It’s not zuhausesuchen or wohnsitzsuchen or heimatsuchen… There’s something about that use of Heim in the word “to haunt; afflict; befall” (as war, a plague, a natural disaster) that really brings it home, just as if you visit me at my house it has a different feel than if you come to my home. Tax assessors visit my house; family comes to my home.
Heimsuchen originates in the Middle High German heime suochen “to seek someone out at home with good or ill intent.” Somewhere along the line the ill beat out the good, so that, at about the same time, the noun heimsuochunge meant “trespass.”
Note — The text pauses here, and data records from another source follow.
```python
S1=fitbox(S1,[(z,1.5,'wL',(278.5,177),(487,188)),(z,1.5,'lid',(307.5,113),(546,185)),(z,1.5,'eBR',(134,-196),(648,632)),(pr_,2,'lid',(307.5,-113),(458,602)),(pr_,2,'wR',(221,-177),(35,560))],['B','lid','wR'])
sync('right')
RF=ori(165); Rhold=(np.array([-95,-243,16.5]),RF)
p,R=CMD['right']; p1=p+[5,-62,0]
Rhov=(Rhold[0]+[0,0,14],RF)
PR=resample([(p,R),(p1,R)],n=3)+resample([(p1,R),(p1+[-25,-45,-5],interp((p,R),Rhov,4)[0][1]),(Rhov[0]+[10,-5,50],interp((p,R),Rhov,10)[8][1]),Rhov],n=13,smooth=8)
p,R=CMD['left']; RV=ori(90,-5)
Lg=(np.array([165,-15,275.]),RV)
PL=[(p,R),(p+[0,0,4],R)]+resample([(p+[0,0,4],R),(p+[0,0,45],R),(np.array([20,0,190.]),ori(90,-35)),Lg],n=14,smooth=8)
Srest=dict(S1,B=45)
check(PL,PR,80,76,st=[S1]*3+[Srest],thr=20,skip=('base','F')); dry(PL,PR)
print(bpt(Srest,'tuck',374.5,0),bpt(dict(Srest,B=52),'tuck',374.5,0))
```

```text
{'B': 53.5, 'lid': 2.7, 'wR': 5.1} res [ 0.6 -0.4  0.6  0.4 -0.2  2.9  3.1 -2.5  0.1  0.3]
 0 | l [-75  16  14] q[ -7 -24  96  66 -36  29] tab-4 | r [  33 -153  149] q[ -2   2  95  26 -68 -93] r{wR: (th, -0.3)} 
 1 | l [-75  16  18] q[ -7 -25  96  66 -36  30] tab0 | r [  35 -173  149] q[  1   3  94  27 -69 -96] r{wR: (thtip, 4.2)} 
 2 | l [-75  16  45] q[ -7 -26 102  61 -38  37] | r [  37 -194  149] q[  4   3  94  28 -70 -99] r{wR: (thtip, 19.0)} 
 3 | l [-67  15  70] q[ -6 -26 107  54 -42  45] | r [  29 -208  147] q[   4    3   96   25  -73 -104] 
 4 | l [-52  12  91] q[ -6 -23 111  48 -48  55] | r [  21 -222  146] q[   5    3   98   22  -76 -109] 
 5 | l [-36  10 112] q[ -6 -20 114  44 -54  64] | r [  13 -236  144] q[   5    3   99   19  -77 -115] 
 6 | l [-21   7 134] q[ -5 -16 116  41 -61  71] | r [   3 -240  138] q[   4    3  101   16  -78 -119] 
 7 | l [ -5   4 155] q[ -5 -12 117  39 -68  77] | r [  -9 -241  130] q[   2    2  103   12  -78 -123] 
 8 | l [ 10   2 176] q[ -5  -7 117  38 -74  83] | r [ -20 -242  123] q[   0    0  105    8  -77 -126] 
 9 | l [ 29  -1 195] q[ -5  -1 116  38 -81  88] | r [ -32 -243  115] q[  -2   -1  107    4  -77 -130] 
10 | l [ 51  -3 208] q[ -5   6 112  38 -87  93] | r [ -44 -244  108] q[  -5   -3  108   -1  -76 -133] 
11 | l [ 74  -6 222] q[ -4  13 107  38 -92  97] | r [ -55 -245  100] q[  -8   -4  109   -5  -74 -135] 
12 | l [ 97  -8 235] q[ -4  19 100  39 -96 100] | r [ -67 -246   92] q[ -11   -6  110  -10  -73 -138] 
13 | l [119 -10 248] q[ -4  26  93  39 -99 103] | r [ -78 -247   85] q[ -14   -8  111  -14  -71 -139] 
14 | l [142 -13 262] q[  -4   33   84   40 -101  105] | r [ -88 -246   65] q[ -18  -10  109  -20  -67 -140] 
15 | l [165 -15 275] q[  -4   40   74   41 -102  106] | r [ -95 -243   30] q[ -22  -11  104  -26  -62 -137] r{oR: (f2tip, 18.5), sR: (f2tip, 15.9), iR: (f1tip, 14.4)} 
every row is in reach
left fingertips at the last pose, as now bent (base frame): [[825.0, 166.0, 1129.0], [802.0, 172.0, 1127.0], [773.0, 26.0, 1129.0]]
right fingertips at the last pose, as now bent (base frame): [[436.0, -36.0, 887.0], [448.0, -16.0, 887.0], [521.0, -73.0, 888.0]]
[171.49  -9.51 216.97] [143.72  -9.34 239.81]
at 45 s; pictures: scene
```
My boyfriend and I were talking one morning, in the house alone, when we heard a knock on the closed office door, clear as day, tap tap tap. Thinking my daughter had come home earlier than expected, I jumped up and opened the door. Nobody; not even a dog with a wayward tail or a hardworking cat (although it didn’t sound like a dog tail or a cat’s tenacity; it was human in origin).
Now and then, I remember that we’re being heimsucht by a polite ghost and hope something more will happen. Maybe I can’t use heimsuchen for such a retiring Casper, but the idea of a haunting by a considerate spirit, which is nonetheless an otherworldly haunting, does have that ambivalent feel that heimsuchen used to have. “Intent good or ill.” Remains to be seen.